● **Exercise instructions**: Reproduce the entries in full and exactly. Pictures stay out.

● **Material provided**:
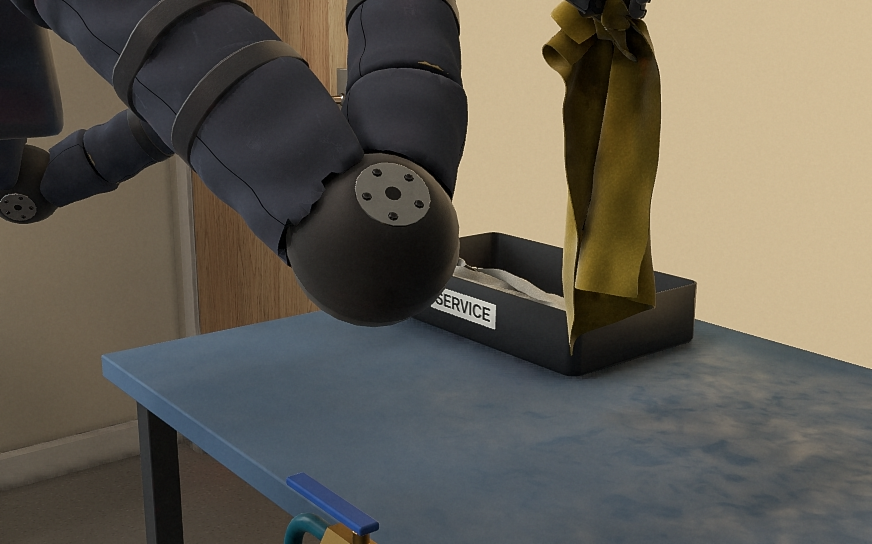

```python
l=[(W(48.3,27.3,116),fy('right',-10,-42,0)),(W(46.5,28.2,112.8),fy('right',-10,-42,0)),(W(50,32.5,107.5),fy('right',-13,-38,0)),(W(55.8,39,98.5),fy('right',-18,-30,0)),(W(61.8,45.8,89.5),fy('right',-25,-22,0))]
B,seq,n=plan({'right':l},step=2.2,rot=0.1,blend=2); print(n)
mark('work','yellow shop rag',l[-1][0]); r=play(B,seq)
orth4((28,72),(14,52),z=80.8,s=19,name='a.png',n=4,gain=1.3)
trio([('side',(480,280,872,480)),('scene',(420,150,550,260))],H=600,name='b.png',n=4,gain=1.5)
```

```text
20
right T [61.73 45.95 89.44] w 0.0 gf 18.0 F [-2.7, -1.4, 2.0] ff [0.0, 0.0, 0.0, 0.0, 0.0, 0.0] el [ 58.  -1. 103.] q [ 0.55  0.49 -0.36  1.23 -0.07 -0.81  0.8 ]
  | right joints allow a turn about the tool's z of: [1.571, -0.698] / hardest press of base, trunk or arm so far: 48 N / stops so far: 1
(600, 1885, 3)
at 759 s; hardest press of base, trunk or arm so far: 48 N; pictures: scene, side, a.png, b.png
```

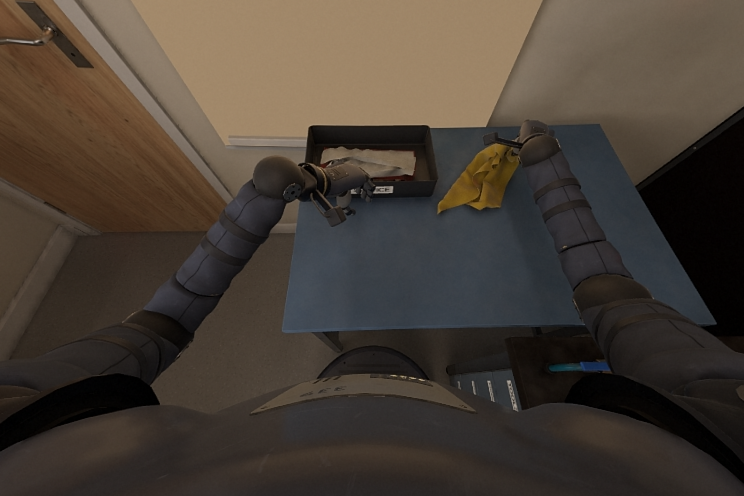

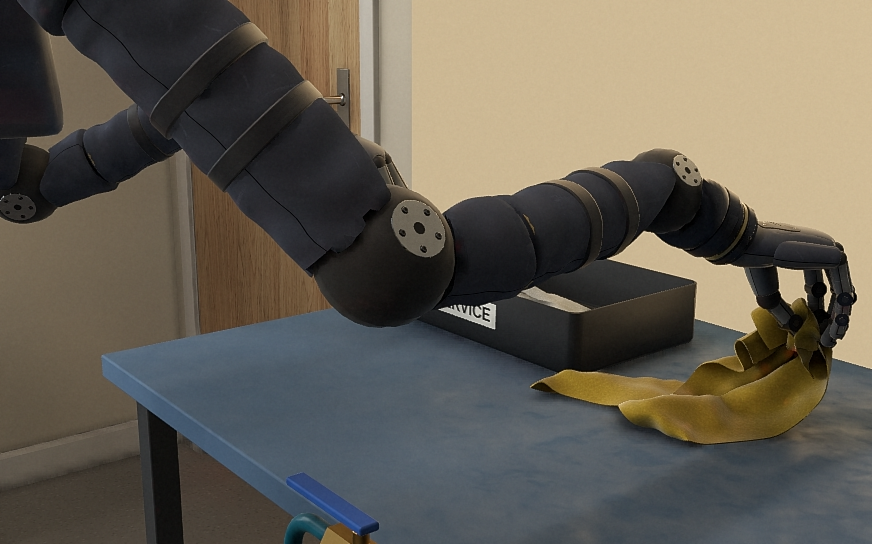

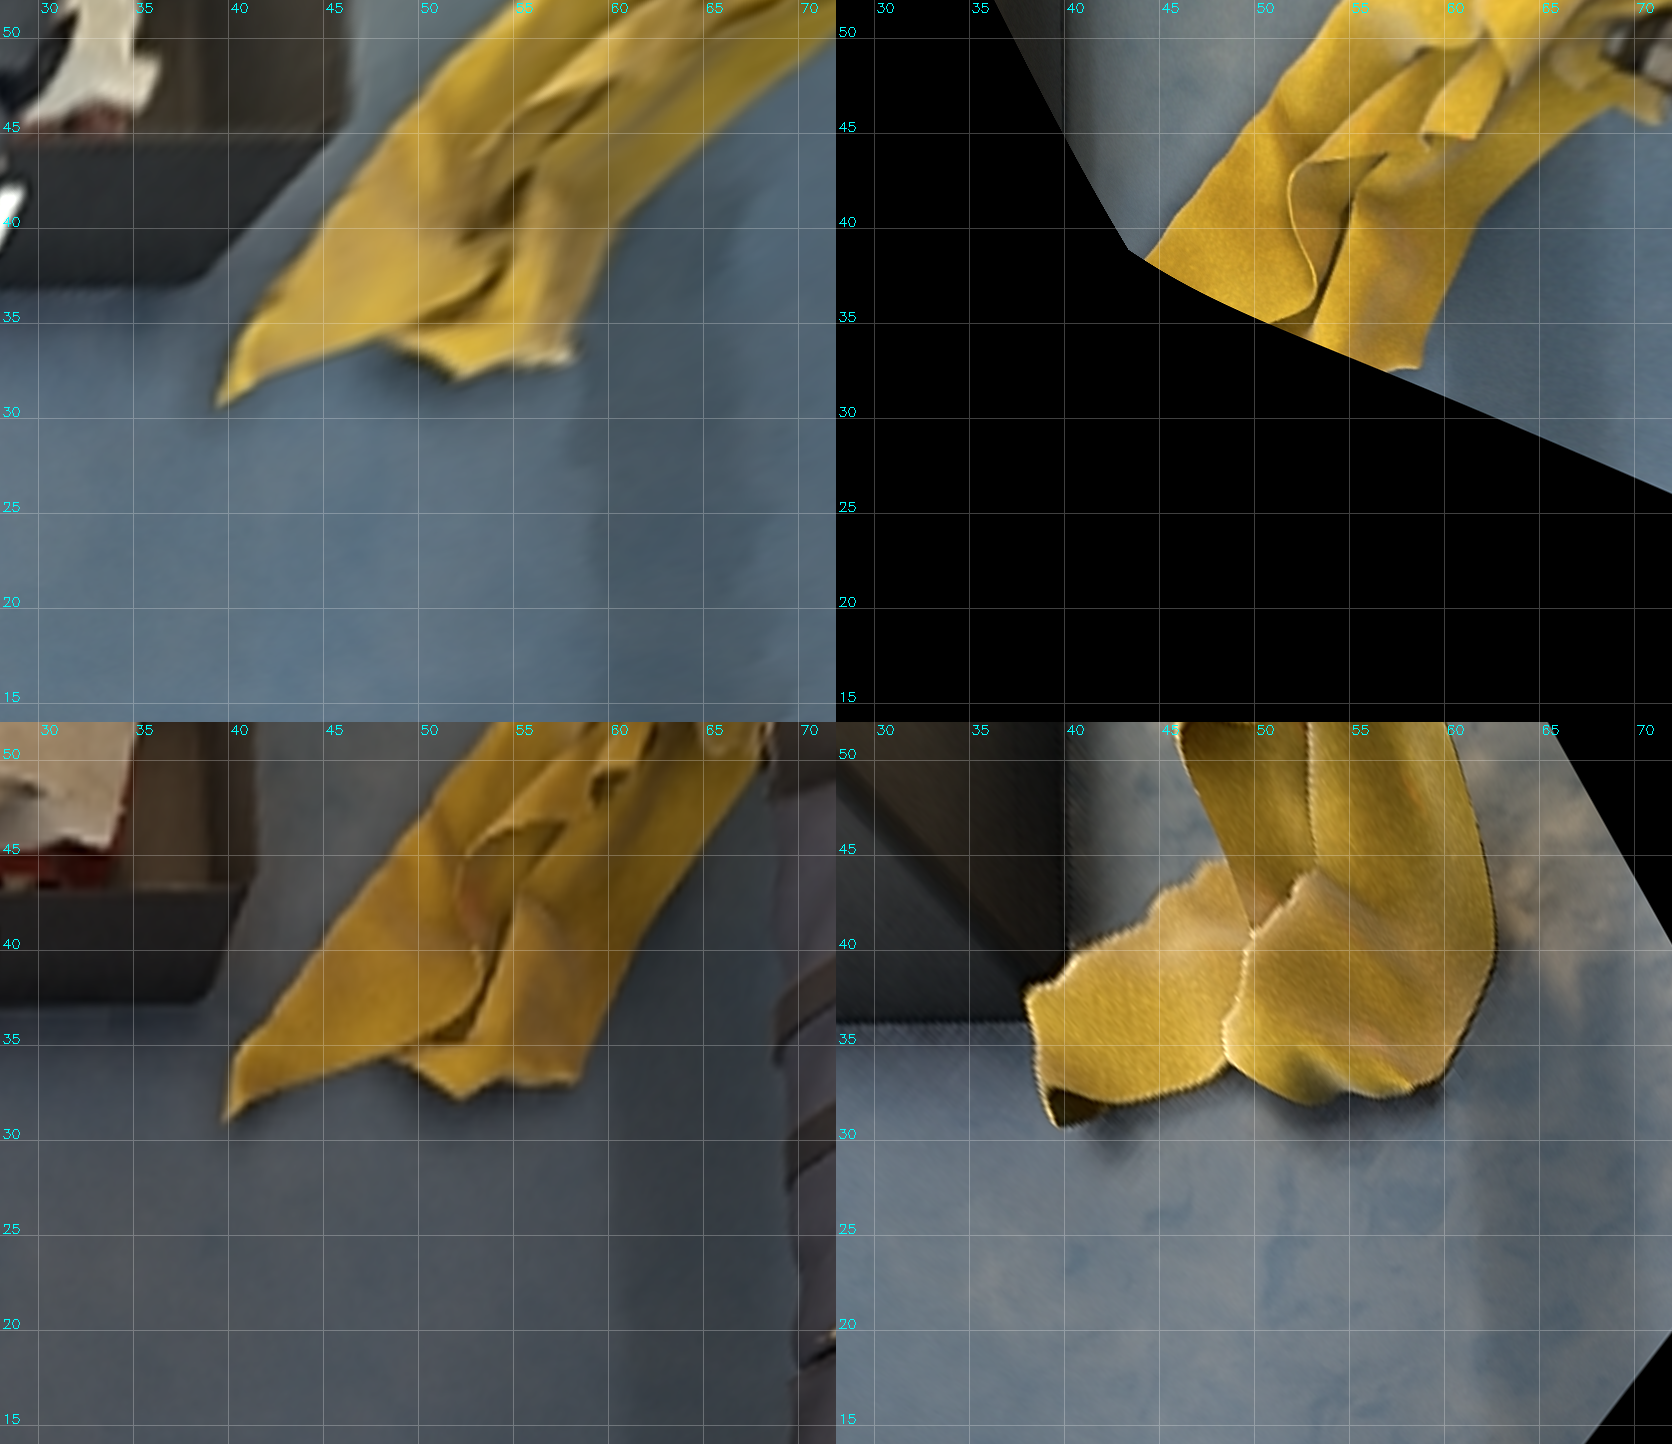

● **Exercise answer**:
```python
l=[(W(48.3,27.3,116),fy('right',-10,-42,0)),(W(46.5,28.2,112.8),fy('right',-10,-42,0)),(W(50,32.5,107.5),fy('right',-13,-38,0)),(W(55.8,39,98.5),fy('right',-18,-30,0)),(W(61.8,45.8,89.5),fy('right',-25,-22,0))]
B,seq,n=plan({'right':l},step=2.2,rot=0.1,blend=2); print(n)
mark('work','yellow shop rag',l[-1][0]); r=play(B,seq)
orth4((28,72),(14,52),z=80.8,s=19,name='a.png',n=4,gain=1.3)
trio([('side',(480,280,872,480)),('scene',(420,150,550,260))],H=600,name='b.png',n=4,gain=1.5)
```

```text
20
right T [61.73 45.95 89.44] w 0.0 gf 18.0 F [-2.7, -1.4, 2.0] ff [0.0, 0.0, 0.0, 0.0, 0.0, 0.0] el [ 58.  -1. 103.] q [ 0.55  0.49 -0.36  1.23 -0.07 -0.81  0.8 ]
  | right joints allow a turn about the tool's z of: [1.571, -0.698] / hardest press of base, trunk or arm so far: 48 N / stops so far: 1
(600, 1885, 3)
at 759 s; hardest press of base, trunk or arm so far: 48 N; pictures: scene, side, a.png, b.png
```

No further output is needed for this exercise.